У подъезда стоял большой черный лимузин, пахло гарью. Двухэтажный особняк, некогда городская дворянская усадьба, показался Чегодову мрачным и пустынным. «Интересно, — подумал Олег, — сколько хозяев ты перевидал, и все они бежали, как крысы с тонущего корабля!» И вдруг на душе стало легко и радостно. Вспомнилась далекая юность, когда он так же бежал… А сейчас он с гордостью подумал: «Я у себя на Родине! Я гражданин великого, могучего государства, великого, могучего народа!»

Ему повезло: и тетка Гарпина и дядя Петро были дома.

— Петро Кириллович, вот и я вам работенку нашел, — поздоровавшись, с места начал Олег.

— Мне ночью на станцию надо.

— Вот и отлично! — И Олег рассказал об архивах СРХС, которые завтра будут переправлять в Берлин, и о том, где будет лежать записка от Татьяны.

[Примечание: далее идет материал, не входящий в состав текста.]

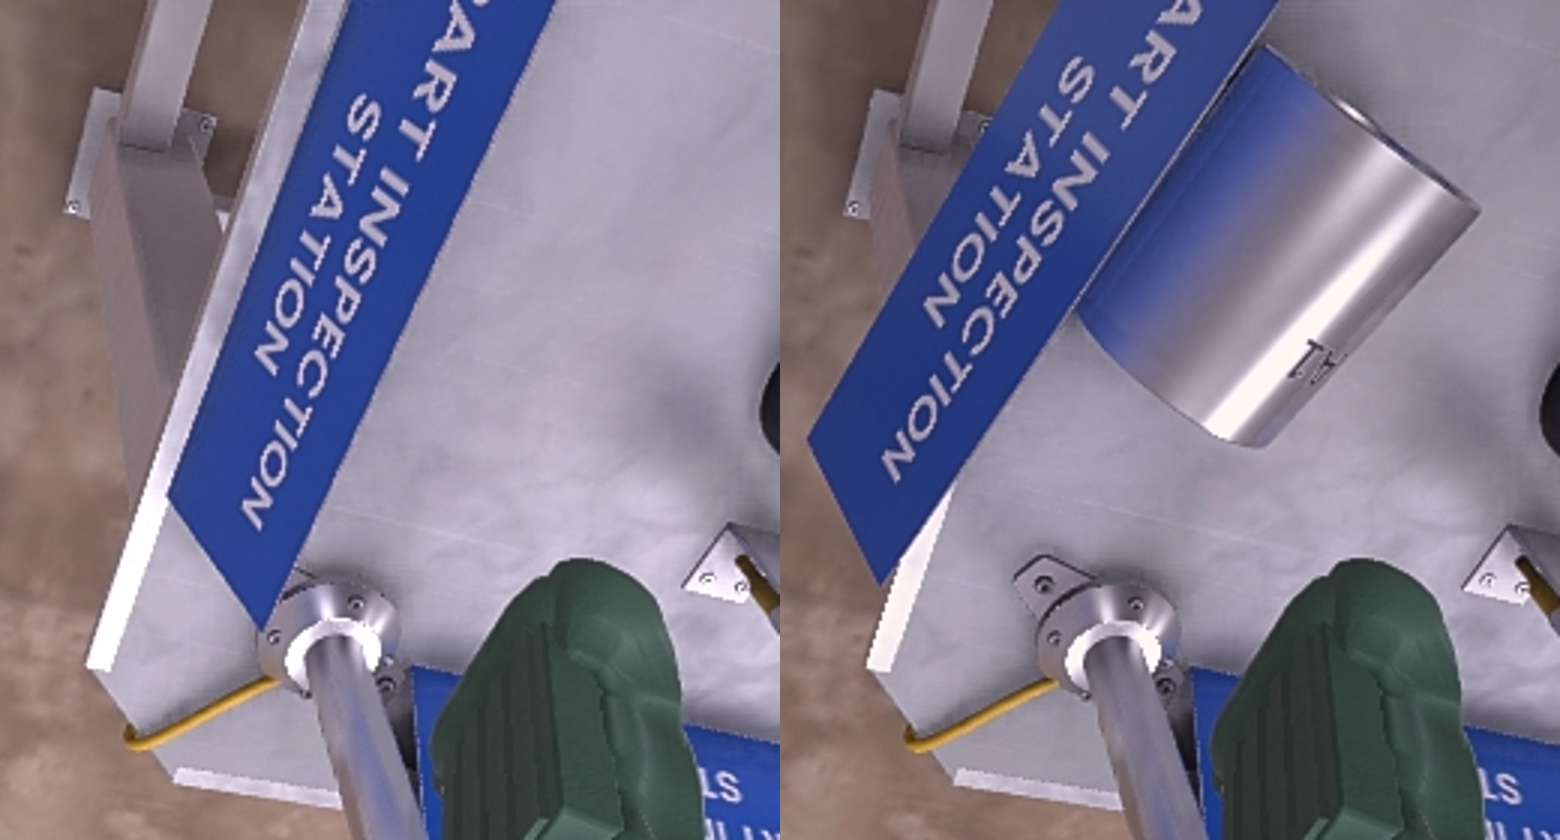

— Переважно роздывыты номер вагона. Фашисты таки вагоны в окремом тупике держуть. А нашего брата туды и блызько не пущают. Спробуемо. Дывысь у Коростени, Сарнах, чи в Кавеле раскулачимо вагон. Молодец, Олег! Як те то Майковский проболтався? Тут подвоха, часом, нема?

— Он еще явочную квартиру в Киеве дал, запиши адрес! Недалеко от вас.

— Чуе собака, что наши скоро Кийв возьмуть! Як тильке такого ката маты породыла? 3 самым сатаной прижила! — И, поглядев на адрес, Петр Кириллович воскликнул: — Тю! Я же его, сукиного сына, знаю, овечкой прикидывается! Лады! Возьмем его на замитку, ще одну ниточку распутаем. А сам-то ты як? Тож не сегодня завтра в дило. Смотри не подкачай! Хочь ты и бувалый…

— Авось…

— На авось не надийся. Люди помогуть, да и Бог теж! Наше дило правое! — Петр Кириллович крепко пожал ему руку.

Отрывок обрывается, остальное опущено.